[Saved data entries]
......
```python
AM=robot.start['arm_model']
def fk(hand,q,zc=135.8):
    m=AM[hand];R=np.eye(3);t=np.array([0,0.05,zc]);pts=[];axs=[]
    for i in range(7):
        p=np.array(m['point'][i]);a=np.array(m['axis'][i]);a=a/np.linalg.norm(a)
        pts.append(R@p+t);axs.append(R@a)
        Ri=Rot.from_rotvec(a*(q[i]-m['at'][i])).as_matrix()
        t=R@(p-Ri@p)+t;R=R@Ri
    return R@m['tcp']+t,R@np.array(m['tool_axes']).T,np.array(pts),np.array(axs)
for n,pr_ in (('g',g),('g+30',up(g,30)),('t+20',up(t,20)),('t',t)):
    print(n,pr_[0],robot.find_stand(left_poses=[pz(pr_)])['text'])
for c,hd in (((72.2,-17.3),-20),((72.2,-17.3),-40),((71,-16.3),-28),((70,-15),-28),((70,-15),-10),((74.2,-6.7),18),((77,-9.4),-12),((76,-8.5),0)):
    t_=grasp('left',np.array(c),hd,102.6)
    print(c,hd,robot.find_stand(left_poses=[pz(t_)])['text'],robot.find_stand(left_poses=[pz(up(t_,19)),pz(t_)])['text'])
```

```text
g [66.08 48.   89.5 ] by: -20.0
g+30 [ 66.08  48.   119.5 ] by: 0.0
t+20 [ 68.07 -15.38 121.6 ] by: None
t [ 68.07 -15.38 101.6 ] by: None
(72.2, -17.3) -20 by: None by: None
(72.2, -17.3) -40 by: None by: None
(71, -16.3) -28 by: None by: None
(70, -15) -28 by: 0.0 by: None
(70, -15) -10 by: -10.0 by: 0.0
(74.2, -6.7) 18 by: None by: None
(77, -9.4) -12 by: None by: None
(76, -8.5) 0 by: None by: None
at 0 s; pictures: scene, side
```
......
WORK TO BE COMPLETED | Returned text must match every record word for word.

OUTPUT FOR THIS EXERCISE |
```python
AM=robot.start['arm_model']
def fk(hand,q,zc=135.8):
    m=AM[hand];R=np.eye(3);t=np.array([0,0.05,zc]);pts=[];axs=[]
    for i in range(7):
        p=np.array(m['point'][i]);a=np.array(m['axis'][i]);a=a/np.linalg.norm(a)
        pts.append(R@p+t);axs.append(R@a)
        Ri=Rot.from_rotvec(a*(q[i]-m['at'][i])).as_matrix()
        t=R@(p-Ri@p)+t;R=R@Ri
    return R@m['tcp']+t,R@np.array(m['tool_axes']).T,np.array(pts),np.array(axs)
for n,pr_ in (('g',g),('g+30',up(g,30)),('t+20',up(t,20)),('t',t)):
    print(n,pr_[0],robot.find_stand(left_poses=[pz(pr_)])['text'])
for c,hd in (((72.2,-17.3),-20),((72.2,-17.3),-40),((71,-16.3),-28),((70,-15),-28),((70,-15),-10),((74.2,-6.7),18),((77,-9.4),-12),((76,-8.5),0)):
    t_=grasp('left',np.array(c),hd,102.6)
    print(c,hd,robot.find_stand(left_poses=[pz(t_)])['text'],robot.find_stand(left_poses=[pz(up(t_,19)),pz(t_)])['text'])
```

```text
g [66.08 48.   89.5 ] by: -20.0
g+30 [ 66.08  48.   119.5 ] by: 0.0
t+20 [ 68.07 -15.38 121.6 ] by: None
t [ 68.07 -15.38 101.6 ] by: None
(72.2, -17.3) -20 by: None by: None
(72.2, -17.3) -40 by: None by: None
(71, -16.3) -28 by: None by: None
(70, -15) -28 by: 0.0 by: None
(70, -15) -10 by: -10.0 by: 0.0
(74.2, -6.7) 18 by: None by: None
(77, -9.4) -12 by: None by: None
(76, -8.5) 0 by: None by: None
at 0 s; pictures: scene, side
```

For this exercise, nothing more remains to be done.